Junto à proposta apresentada, o Enem traz os chamados textos motivadores, que costumam ter dados e informações sobre o tema para que, além de entender melhor o recorte esperado, o candidato possa refletir sobre as várias dimensões do problema.

“Não dá para tirar nota mil colocando o que você quer no texto. É preciso ter uma adequação à proposta”, explica.

Maria Aparecida Custódio, professora do laboratório de redação do Curso e Colégio Objetivo, ressalta que, apesar do assunto específico em relação aos surdos, já era esperado que o Enem trouxesse para debate a temática da inclusão dos portadores de necessidades especiais.
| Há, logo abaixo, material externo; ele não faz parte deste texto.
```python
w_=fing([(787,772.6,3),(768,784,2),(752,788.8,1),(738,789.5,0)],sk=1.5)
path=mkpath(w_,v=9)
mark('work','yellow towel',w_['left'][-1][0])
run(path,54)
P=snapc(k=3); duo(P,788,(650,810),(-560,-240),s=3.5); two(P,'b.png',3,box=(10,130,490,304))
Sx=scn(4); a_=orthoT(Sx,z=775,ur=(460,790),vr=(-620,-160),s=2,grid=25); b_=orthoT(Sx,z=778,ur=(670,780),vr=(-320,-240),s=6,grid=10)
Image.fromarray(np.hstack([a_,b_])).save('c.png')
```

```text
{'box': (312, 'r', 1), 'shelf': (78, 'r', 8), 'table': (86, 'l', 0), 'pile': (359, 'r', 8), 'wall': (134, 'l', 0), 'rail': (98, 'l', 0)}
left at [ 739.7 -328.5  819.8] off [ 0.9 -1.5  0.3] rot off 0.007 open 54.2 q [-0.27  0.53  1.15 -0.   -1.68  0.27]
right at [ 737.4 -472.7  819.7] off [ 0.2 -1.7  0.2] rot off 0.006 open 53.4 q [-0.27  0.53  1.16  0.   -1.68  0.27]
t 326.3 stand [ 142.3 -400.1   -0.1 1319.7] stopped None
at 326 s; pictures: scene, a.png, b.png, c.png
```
“Existe o Estatuto da Pessoa Com Deficiência e ele não é respeitado. As escolas, por exemplo, não são inclusivas”, disse.
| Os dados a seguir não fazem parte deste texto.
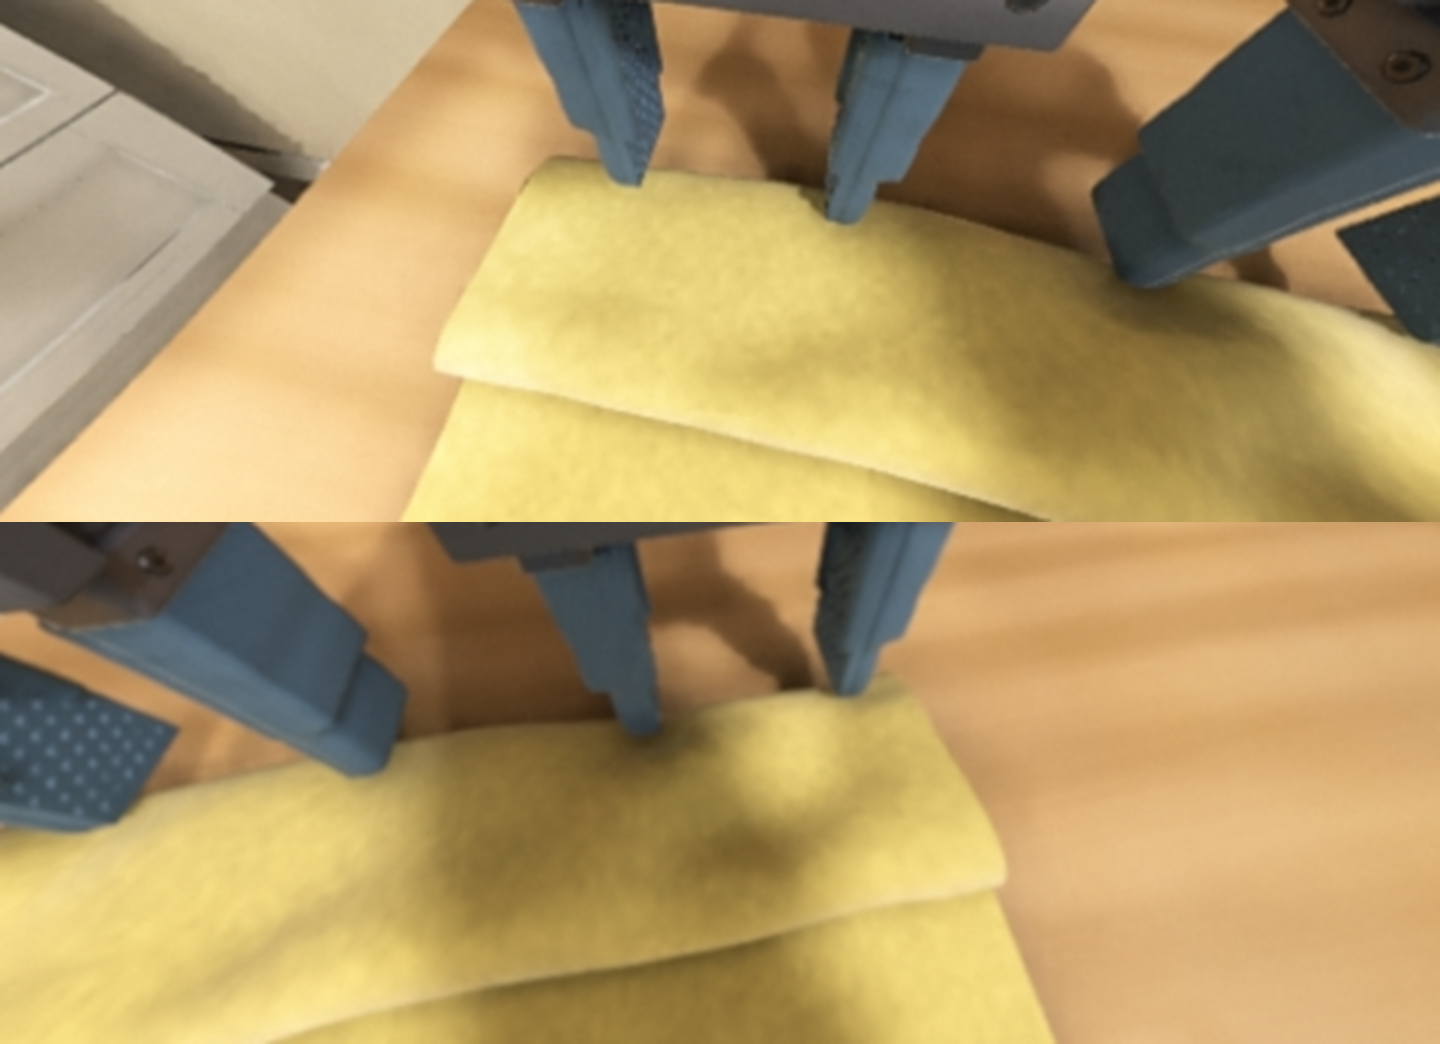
“Esse é um tipo de tema que não tem uma polêmica de ser favorável ou contrário. A polêmica que tem aqui é em relação ao tipo de desafio que é imposto para a sociedade”, afirma Paganim.

Inclusão e invisibilidade

Para os professores, uma boa redação sobre o tema deve trazer argumentos que evidenciem a exclusão dos surdos na sociedade e o preconceito que eles historicamente sofrem.

“Essas pessoas padecem de uma doença chamada invisibilidade. Elas fazem parte da população, mas não são levadas em conta como pessoas que podem ser produtivas, que podem atuar como qualquer outra”, afirma a professora Maria Aparecida, que questiona: “Como se pode contribuir para a formação educacional quando não se leva em conta a Libras [Língua brasileira de sinais], quando eles sequer têm acesso às informações?”.

Para o professor Paganim, um bom caminho para o candidato é refletir sobre de quem é a responsabilidade por tomar ações para a inclusão da comunidade surda.

“Esses desafios, por exemplo, podem ser das instituições, dos professores, dos próprios colegas, das famílias. A quem compete mais ações para a inclusão? Às instituições, aos professores, aos próprios colegas, às famílias?”, questiona.

Noronha lembra que, além da problemática da inclusão, o candidato precisa obrigatoriamente abordar as dificuldades do acesso à educação para a comunidade surda, trazendo soluções para elas.

“Ele pode sugerir classes mistas [com alunos com e sem deficiência auditiva], a inclusão de mais de um surdo em sala de aula para que eles tenham contato um com o outro, escolas preparadas para recebê-los, que a mídia ataque essa segregação, que existam programas educacionais que tenham a surdez como norte”, afirma.

“O candidato tem que enfatizar o preconceito, a exclusão e sobretudo como a escola deixa a desejar em relação ao tratamento esperado para esses estudantes com deficiência auditiva”, destaca a professora Maria Aparecida, que sugere como propostas de intervenção “colocar as leis já existentes [como o Estatuto da Pessoa Com Deficiência] em prática e criar mais cotas”.

Prova do Enem em Libras

O tema sobre a formação educacional dos surdos aparece no mesmo ano em que o Inep (Instituto Nacional de Estudos e Pesquisas Educacionais Anísio Teixeira), órgão responsável pela aplicação da prova utilizou pela primeira vez uma vídeo prova traduzida em Libras para participantes com surdez ou deficiência auditiva. Até 2016, os participantes podiam optar pelos auxílios de tradutor-intérprete de Libras e de leitura labial, que continuam disponíveis.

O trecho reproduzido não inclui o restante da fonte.